A team of researchers from Tokyo Tech and Taiwan Tech have discovered a way to efficiently use the surplus glycerol produced in the production of biodiesel.
Biodiesel, which is made using vegetable oils through a process known as transesterification, produces excessive amounts of glycerol. In Europe alone, it is estimated that the biodiesel industry produces a surplus of 1.4 million tonnes of glycerol annually, which cannot be sold to other industries.
In their study, the researchers found that copper oxide (CuO), which is cheap and abundant, can be used as a catalyst to selectively convert glycerol into the more valuable organic compound dihydroxyacetone (DHA) even at mild reaction conditions.
Although the electrochemical conversion of glycerol to DHA has been studied for years, existing approaches require the use of precious metals, such as platinum, gold, and silver. As the use of these metals represents 95% of the overall cost of glycerol to DHA conversion, an affordable alternative is generally required.
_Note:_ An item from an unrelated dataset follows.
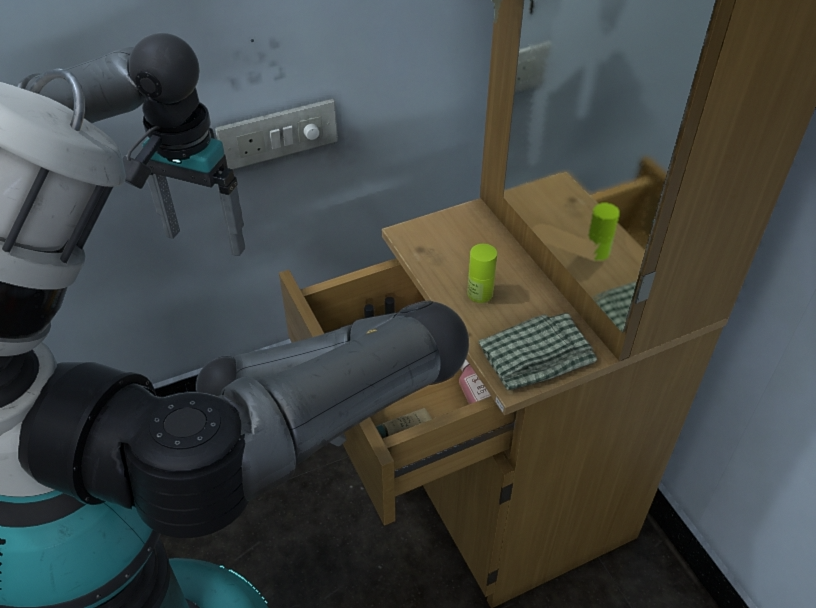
For the conversion to take place using CuO, the pH in the solution of the electrochemical cell has to be at a specific value. Through various microscopy techniques, the researchers analysed the crystalline structure and composition of the CuO catalyst and tailored them to make it stable while inspecting the possible conversion pathways for glycerol in their system, according to the solution's pH. This allowed them to find appropriate reaction conditions that favoured the production of DHA.
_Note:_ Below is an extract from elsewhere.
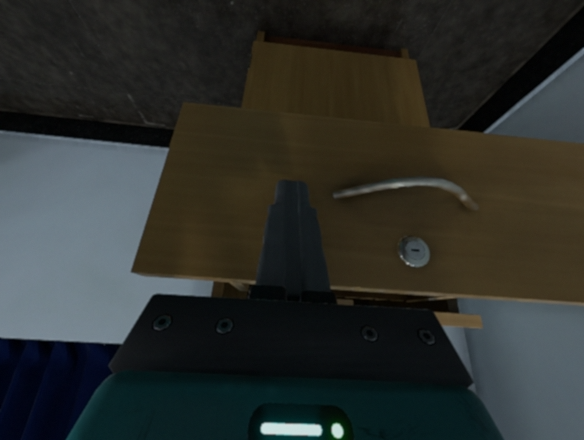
"We have not only discovered a new, earth-abundant catalyst for high-selectivity DHA conversion, but also demonstrate the possibility of giving new valuable life to a waste product of the biodiesel industry," explained Professor Tomohiro Hayashi, lead researcher from Tokyo Tech.
The process additionally produced hydrogen through water splitting, enabling the new approach to address two problems simultaneously. "Both the biodiesel and the hydrogen generation industries could benefit from our system, leading to a more sustainable world," added Hayashi.